No-one lives near the shops, and what’s wrong if the DA got up? It’d ease the housing crisis (ALP and Lib policy, and necessary), support those local businesses downstairs (all three parties, and sensible), grow infill to densify ahead of climate change (two visionary Greens policies!). How is it right for the community to dictate how this family improves their capital?

CanberraStreets3:46 pm 11 Aug 17

I’m with Christopher S Tuckwe on being ambivalent the move. It is very sad for Curtin shops and the surrounding residents, but Coleman Court may well be a better location for Beyond Q, but golly $200k is a large relocation cost

What is the parking like at Cooleman Court on a week day, particularly across the road where the bookshop will be relocating? The last time I was in the area I took 15 mins to find parking. It seems that Cooleman Court area has become a commuter car park for people catching buses to Woden and Civic.

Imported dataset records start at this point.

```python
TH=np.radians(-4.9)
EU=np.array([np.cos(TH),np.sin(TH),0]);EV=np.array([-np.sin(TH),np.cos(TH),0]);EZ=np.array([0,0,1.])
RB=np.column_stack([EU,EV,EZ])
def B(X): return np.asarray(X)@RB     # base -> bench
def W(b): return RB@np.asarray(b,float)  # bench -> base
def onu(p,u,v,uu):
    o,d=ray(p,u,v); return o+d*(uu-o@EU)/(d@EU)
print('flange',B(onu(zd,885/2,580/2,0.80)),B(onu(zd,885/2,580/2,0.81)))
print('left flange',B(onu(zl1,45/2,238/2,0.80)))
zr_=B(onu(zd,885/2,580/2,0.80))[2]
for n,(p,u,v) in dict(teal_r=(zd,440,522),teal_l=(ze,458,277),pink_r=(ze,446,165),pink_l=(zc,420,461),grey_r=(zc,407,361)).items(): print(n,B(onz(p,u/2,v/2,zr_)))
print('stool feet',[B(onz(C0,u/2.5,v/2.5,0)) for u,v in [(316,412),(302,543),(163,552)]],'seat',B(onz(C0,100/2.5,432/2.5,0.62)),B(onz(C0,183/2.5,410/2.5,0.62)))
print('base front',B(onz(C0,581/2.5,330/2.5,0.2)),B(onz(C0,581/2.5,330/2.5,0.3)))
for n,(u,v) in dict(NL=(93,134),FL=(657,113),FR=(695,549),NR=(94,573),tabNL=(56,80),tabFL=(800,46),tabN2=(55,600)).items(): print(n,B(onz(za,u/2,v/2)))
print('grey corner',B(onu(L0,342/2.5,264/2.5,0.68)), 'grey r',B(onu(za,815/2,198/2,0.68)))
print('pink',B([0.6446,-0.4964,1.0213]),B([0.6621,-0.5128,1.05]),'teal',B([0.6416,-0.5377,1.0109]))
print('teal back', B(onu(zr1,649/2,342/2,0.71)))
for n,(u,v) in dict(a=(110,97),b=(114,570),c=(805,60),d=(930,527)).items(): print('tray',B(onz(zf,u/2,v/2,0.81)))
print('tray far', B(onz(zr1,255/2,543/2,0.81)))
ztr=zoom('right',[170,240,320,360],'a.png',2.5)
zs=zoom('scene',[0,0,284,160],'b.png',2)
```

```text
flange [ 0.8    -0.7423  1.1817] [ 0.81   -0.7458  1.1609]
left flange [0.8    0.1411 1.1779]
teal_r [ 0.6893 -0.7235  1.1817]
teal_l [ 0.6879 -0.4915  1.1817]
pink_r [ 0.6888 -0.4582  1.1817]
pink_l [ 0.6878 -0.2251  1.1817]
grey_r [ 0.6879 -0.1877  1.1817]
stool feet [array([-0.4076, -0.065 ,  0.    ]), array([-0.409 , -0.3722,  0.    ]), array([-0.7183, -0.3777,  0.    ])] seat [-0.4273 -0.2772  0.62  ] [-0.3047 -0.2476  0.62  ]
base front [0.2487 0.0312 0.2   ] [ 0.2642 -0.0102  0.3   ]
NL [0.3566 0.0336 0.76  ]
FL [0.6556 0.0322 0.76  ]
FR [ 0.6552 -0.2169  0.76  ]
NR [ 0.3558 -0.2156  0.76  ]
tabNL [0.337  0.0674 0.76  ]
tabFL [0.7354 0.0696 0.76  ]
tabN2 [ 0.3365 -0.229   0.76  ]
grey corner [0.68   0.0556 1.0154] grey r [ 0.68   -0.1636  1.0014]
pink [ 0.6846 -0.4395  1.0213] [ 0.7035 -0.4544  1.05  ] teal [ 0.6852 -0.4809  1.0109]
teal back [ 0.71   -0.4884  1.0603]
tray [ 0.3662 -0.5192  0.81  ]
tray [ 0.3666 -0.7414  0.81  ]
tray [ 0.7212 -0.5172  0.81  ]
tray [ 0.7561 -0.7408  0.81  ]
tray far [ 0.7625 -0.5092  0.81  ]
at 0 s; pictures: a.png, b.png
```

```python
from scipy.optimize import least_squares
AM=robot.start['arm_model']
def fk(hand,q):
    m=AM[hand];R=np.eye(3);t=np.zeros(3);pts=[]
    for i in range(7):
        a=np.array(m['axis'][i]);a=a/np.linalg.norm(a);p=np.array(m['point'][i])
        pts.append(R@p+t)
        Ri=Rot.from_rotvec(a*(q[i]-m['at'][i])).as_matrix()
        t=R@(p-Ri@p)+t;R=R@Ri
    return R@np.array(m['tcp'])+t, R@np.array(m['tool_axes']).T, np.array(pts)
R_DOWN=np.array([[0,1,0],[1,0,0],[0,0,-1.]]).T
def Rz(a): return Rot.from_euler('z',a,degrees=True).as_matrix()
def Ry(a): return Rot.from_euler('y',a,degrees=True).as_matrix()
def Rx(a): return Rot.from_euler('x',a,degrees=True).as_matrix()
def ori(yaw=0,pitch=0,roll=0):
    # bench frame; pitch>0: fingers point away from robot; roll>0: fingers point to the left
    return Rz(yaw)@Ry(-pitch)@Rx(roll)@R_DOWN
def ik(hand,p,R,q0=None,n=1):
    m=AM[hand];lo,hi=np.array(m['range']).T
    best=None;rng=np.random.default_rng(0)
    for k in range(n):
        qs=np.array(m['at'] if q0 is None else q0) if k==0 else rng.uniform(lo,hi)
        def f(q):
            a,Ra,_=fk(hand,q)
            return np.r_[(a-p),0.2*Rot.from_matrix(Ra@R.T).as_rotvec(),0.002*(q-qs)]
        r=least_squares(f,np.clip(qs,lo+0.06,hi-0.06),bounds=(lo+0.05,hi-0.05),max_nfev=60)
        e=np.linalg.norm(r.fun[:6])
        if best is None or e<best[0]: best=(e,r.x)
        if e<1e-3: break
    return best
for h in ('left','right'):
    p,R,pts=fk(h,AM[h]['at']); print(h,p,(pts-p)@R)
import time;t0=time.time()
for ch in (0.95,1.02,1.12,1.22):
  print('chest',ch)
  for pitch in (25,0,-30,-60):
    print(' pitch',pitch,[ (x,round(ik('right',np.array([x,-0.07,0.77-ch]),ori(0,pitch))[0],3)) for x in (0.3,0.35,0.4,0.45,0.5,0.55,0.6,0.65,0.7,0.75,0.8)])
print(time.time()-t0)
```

Christopher S Tuckwell12:19 pm 11 Aug 17

I have mixed feeling about the move of the bookshop, as I’ve been patronising it over the years, and have enjoyed the ambience of the shop in its current location. But… the new location is closer to my place so it will be easier to visit, so I will probably go more often.

I think the bookshop will do better being located at the Coolaman shops, but the other shops at Curtin will likely be worse off.